It seems another vestige of the credit boom, banking that is free for users, is following its plastic buddies and tightening up as banks seek new ways to wring profit out of a strapped pool of consumers.
Most Americans have grown accustomed to not paying- or not paying much- for their checking accounts. But the availability of a free checking accounts is diminishing, banking experts warn, and you could soon find yourself slapped with hefty fees if you don’t do a large volume of banking. As is often the case with bank profits, the money stands to be made from those who can least afford it, and many people could be added to the ranks of the “underbanked” (people who cannot afford to use traditional banks to manage their money, and are forced to resort to expensive check cashing outlets and payday loan centers) if the trend continues.

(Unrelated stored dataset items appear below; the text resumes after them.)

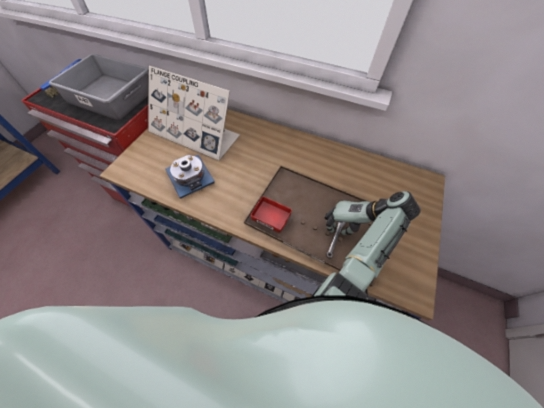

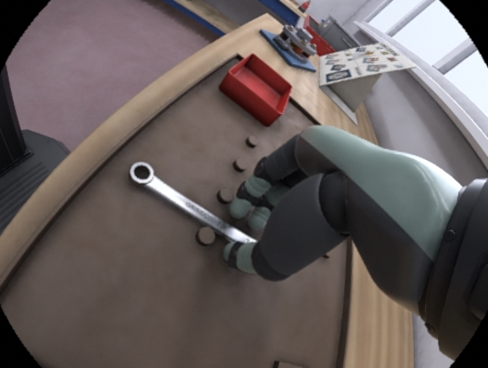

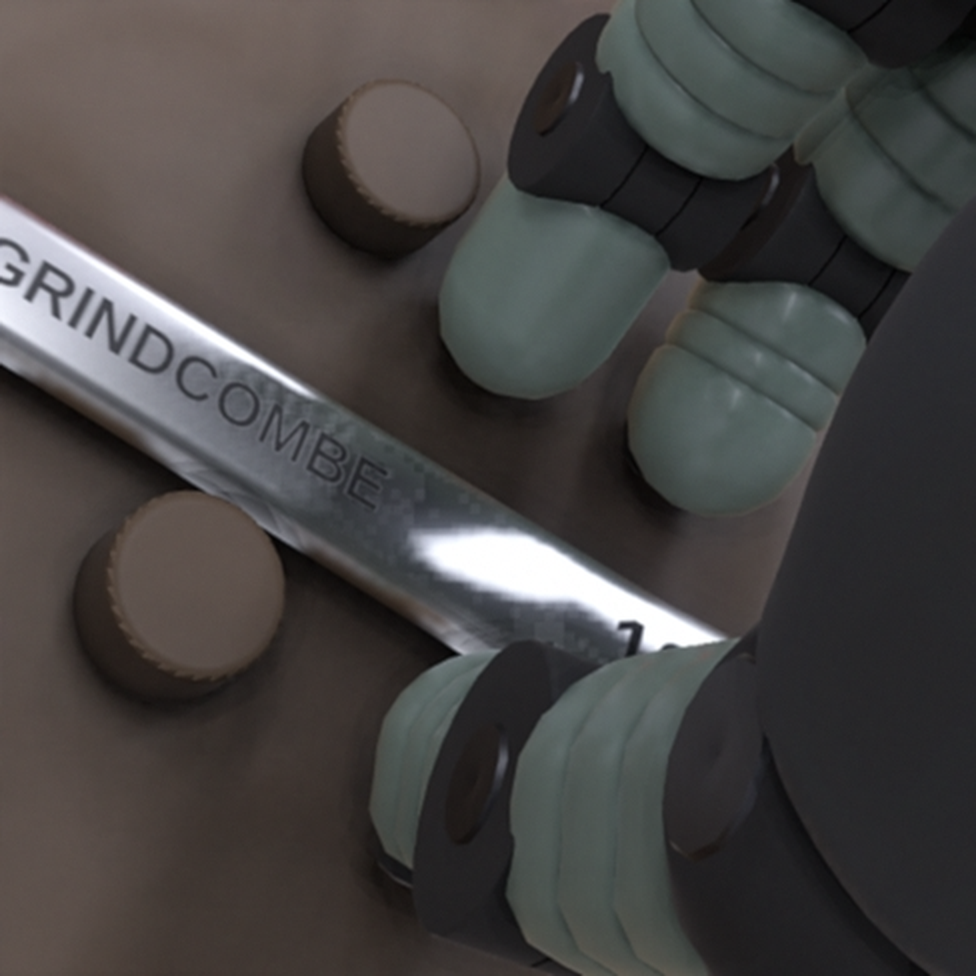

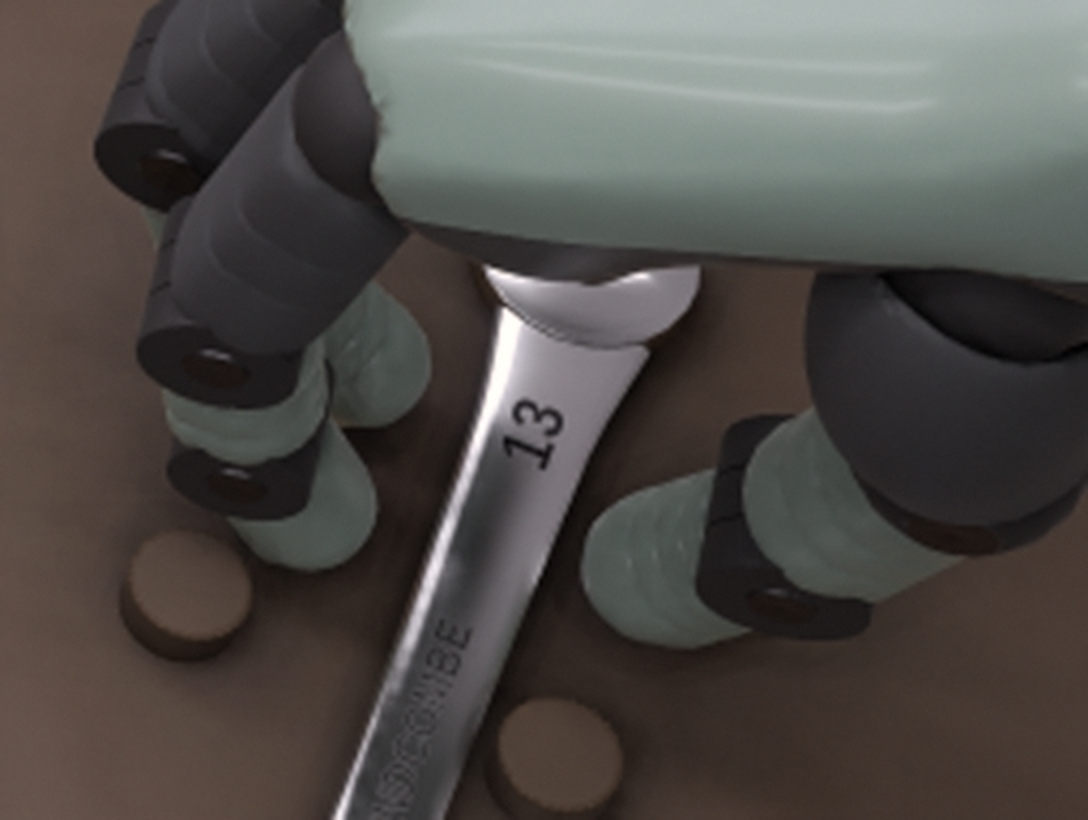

New Jersey was one of the states with regulations ensuring checking accounts remain reasonably affordable, but consumer advocates say that loopholes have enabled banks to wriggle out of even this minimal protection. (For instance, the monthly rate regulation doesn’t cover compounding overdraft fees, which have been known to wipe out entire balances for struggling folks.) Phyllis Salowe-Kaye, executive director of New Jersey Citizen Action, commented :
“I think (fee increases) will increase the number of unbanked people we have in New Jersey… This is not the group of people that they should be looking to make money from.”
The fee hikes are in part a banking industry response to the caps placed on other sorts of fees mandated by federal law- caps which will go into effect on October 1st. As of now, only 45% of checking accounts are free, down from 76% in 2009.